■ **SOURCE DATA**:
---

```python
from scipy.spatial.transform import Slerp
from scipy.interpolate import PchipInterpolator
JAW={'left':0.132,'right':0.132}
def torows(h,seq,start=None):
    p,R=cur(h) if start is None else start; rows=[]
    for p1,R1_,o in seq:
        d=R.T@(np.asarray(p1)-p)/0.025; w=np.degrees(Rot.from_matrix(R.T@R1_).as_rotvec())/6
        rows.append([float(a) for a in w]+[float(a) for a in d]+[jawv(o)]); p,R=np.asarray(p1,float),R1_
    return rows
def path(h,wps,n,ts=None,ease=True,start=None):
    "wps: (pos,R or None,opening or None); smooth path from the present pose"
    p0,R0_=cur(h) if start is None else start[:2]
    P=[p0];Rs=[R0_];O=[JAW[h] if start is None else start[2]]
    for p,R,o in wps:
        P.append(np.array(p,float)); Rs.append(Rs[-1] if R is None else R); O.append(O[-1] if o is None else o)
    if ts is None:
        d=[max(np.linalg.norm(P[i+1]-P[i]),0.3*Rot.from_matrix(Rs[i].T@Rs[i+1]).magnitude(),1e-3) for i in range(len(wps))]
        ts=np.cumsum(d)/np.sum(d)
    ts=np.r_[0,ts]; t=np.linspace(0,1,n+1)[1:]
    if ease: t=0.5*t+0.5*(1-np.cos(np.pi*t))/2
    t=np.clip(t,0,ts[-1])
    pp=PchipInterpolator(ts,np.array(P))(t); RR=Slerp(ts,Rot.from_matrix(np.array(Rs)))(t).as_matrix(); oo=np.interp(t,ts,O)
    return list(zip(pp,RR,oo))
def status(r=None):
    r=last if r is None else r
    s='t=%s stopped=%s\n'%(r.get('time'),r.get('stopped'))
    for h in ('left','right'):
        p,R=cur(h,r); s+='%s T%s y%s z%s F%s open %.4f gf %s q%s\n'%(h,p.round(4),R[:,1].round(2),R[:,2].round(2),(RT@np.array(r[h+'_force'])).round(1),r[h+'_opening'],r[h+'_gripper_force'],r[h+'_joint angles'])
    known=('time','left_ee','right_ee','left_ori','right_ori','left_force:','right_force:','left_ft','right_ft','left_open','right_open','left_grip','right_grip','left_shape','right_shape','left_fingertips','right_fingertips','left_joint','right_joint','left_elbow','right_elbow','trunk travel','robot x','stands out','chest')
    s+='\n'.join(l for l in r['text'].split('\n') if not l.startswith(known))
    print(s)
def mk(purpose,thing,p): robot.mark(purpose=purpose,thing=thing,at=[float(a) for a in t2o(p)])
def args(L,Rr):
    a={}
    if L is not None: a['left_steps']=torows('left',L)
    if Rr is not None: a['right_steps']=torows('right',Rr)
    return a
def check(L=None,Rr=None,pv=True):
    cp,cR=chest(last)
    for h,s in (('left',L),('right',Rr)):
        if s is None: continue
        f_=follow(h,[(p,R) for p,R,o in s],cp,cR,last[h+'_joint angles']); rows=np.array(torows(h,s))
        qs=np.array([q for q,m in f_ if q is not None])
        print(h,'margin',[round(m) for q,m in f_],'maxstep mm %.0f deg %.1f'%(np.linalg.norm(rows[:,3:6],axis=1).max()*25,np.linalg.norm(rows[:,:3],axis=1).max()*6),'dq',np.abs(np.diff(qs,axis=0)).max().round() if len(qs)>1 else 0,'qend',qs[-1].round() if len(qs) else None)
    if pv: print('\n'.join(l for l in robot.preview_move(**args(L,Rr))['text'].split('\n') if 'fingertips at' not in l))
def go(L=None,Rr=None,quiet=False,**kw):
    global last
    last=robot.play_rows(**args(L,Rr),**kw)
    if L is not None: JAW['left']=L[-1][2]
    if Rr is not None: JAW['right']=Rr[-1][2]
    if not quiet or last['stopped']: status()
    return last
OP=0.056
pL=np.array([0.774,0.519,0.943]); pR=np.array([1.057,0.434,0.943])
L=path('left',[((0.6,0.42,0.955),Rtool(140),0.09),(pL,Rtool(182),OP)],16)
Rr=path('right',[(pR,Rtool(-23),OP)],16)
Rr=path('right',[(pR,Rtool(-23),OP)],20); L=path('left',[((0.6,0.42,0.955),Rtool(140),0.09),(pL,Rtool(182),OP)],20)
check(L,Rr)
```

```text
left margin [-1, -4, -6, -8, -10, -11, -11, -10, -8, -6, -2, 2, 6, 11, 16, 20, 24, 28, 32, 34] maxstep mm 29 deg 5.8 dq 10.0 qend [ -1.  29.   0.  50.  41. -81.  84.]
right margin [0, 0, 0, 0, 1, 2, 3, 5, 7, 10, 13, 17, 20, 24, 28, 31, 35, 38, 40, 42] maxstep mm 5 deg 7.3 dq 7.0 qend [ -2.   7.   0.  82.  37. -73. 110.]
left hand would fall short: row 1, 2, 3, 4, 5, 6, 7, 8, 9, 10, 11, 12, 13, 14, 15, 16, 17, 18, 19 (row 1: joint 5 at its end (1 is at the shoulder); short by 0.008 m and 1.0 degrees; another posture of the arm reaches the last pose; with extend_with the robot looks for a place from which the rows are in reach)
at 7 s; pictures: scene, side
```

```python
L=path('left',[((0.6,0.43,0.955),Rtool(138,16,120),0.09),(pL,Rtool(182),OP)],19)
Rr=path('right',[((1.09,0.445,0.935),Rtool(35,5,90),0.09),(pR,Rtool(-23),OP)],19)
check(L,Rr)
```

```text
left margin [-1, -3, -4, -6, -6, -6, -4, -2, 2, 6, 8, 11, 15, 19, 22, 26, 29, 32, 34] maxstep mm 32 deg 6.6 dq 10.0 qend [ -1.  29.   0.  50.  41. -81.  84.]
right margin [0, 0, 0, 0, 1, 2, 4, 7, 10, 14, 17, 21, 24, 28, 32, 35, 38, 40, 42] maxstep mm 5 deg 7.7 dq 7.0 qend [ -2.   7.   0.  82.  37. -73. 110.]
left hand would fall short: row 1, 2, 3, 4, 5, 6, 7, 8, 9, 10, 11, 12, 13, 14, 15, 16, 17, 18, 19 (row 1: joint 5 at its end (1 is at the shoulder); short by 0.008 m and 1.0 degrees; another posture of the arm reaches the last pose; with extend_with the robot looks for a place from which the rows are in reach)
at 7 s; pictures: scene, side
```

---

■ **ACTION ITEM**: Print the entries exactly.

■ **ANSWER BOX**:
```python
from scipy.spatial.transform import Slerp
from scipy.interpolate import PchipInterpolator
JAW={'left':0.132,'right':0.132}
def torows(h,seq,start=None):
    p,R=cur(h) if start is None else start; rows=[]
    for p1,R1_,o in seq:
        d=R.T@(np.asarray(p1)-p)/0.025; w=np.degrees(Rot.from_matrix(R.T@R1_).as_rotvec())/6
        rows.append([float(a) for a in w]+[float(a) for a in d]+[jawv(o)]); p,R=np.asarray(p1,float),R1_
    return rows
def path(h,wps,n,ts=None,ease=True,start=None):
    "wps: (pos,R or None,opening or None); smooth path from the present pose"
    p0,R0_=cur(h) if start is None else start[:2]
    P=[p0];Rs=[R0_];O=[JAW[h] if start is None else start[2]]
    for p,R,o in wps:
        P.append(np.array(p,float)); Rs.append(Rs[-1] if R is None else R); O.append(O[-1] if o is None else o)
    if ts is None:
        d=[max(np.linalg.norm(P[i+1]-P[i]),0.3*Rot.from_matrix(Rs[i].T@Rs[i+1]).magnitude(),1e-3) for i in range(len(wps))]
        ts=np.cumsum(d)/np.sum(d)
    ts=np.r_[0,ts]; t=np.linspace(0,1,n+1)[1:]
    if ease: t=0.5*t+0.5*(1-np.cos(np.pi*t))/2
    t=np.clip(t,0,ts[-1])
    pp=PchipInterpolator(ts,np.array(P))(t); RR=Slerp(ts,Rot.from_matrix(np.array(Rs)))(t).as_matrix(); oo=np.interp(t,ts,O)
    return list(zip(pp,RR,oo))
def status(r=None):
    r=last if r is None else r
    s='t=%s stopped=%s\n'%(r.get('time'),r.get('stopped'))
    for h in ('left','right'):
        p,R=cur(h,r); s+='%s T%s y%s z%s F%s open %.4f gf %s q%s\n'%(h,p.round(4),R[:,1].round(2),R[:,2].round(2),(RT@np.array(r[h+'_force'])).round(1),r[h+'_opening'],r[h+'_gripper_force'],r[h+'_joint angles'])
    known=('time','left_ee','right_ee','left_ori','right_ori','left_force:','right_force:','left_ft','right_ft','left_open','right_open','left_grip','right_grip','left_shape','right_shape','left_fingertips','right_fingertips','left_joint','right_joint','left_elbow','right_elbow','trunk travel','robot x','stands out','chest')
    s+='\n'.join(l for l in r['text'].split('\n') if not l.startswith(known))
    print(s)
def mk(purpose,thing,p): robot.mark(purpose=purpose,thing=thing,at=[float(a) for a in t2o(p)])
def args(L,Rr):
    a={}
    if L is not None: a['left_steps']=torows('left',L)
    if Rr is not None: a['right_steps']=torows('right',Rr)
    return a
def check(L=None,Rr=None,pv=True):
    cp,cR=chest(last)
    for h,s in (('left',L),('right',Rr)):
        if s is None: continue
        f_=follow(h,[(p,R) for p,R,o in s],cp,cR,last[h+'_joint angles']); rows=np.array(torows(h,s))
        qs=np.array([q for q,m in f_ if q is not None])
        print(h,'margin',[round(m) for q,m in f_],'maxstep mm %.0f deg %.1f'%(np.linalg.norm(rows[:,3:6],axis=1).max()*25,np.linalg.norm(rows[:,:3],axis=1).max()*6),'dq',np.abs(np.diff(qs,axis=0)).max().round() if len(qs)>1 else 0,'qend',qs[-1].round() if len(qs) else None)
    if pv: print('\n'.join(l for l in robot.preview_move(**args(L,Rr))['text'].split('\n') if 'fingertips at' not in l))
def go(L=None,Rr=None,quiet=False,**kw):
    global last
    last=robot.play_rows(**args(L,Rr),**kw)
    if L is not None: JAW['left']=L[-1][2]
    if Rr is not None: JAW['right']=Rr[-1][2]
    if not quiet or last['stopped']: status()
    return last
OP=0.056
pL=np.array([0.774,0.519,0.943]); pR=np.array([1.057,0.434,0.943])
L=path('left',[((0.6,0.42,0.955),Rtool(140),0.09),(pL,Rtool(182),OP)],16)
Rr=path('right',[(pR,Rtool(-23),OP)],16)
Rr=path('right',[(pR,Rtool(-23),OP)],20); L=path('left',[((0.6,0.42,0.955),Rtool(140),0.09),(pL,Rtool(182),OP)],20)
check(L,Rr)
```

```text
left margin [-1, -4, -6, -8, -10, -11, -11, -10, -8, -6, -2, 2, 6, 11, 16, 20, 24, 28, 32, 34] maxstep mm 29 deg 5.8 dq 10.0 qend [ -1.  29.   0.  50.  41. -81.  84.]
right margin [0, 0, 0, 0, 1, 2, 3, 5, 7, 10, 13, 17, 20, 24, 28, 31, 35, 38, 40, 42] maxstep mm 5 deg 7.3 dq 7.0 qend [ -2.   7.   0.  82.  37. -73. 110.]
left hand would fall short: row 1, 2, 3, 4, 5, 6, 7, 8, 9, 10, 11, 12, 13, 14, 15, 16, 17, 18, 19 (row 1: joint 5 at its end (1 is at the shoulder); short by 0.008 m and 1.0 degrees; another posture of the arm reaches the last pose; with extend_with the robot looks for a place from which the rows are in reach)
at 7 s; pictures: scene, side
```

```python
L=path('left',[((0.6,0.43,0.955),Rtool(138,16,120),0.09),(pL,Rtool(182),OP)],19)
Rr=path('right',[((1.09,0.445,0.935),Rtool(35,5,90),0.09),(pR,Rtool(-23),OP)],19)
check(L,Rr)
```

```text
left margin [-1, -3, -4, -6, -6, -6, -4, -2, 2, 6, 8, 11, 15, 19, 22, 26, 29, 32, 34] maxstep mm 32 deg 6.6 dq 10.0 qend [ -1.  29.   0.  50.  41. -81.  84.]
right margin [0, 0, 0, 0, 1, 2, 4, 7, 10, 14, 17, 21, 24, 28, 32, 35, 38, 40, 42] maxstep mm 5 deg 7.7 dq 7.0 qend [ -2.   7.   0.  82.  37. -73. 110.]
left hand would fall short: row 1, 2, 3, 4, 5, 6, 7, 8, 9, 10, 11, 12, 13, 14, 15, 16, 17, 18, 19 (row 1: joint 5 at its end (1 is at the shoulder); short by 0.008 m and 1.0 degrees; another posture of the arm reaches the last pose; with extend_with the robot looks for a place from which the rows are in reach)
at 7 s; pictures: scene, side
```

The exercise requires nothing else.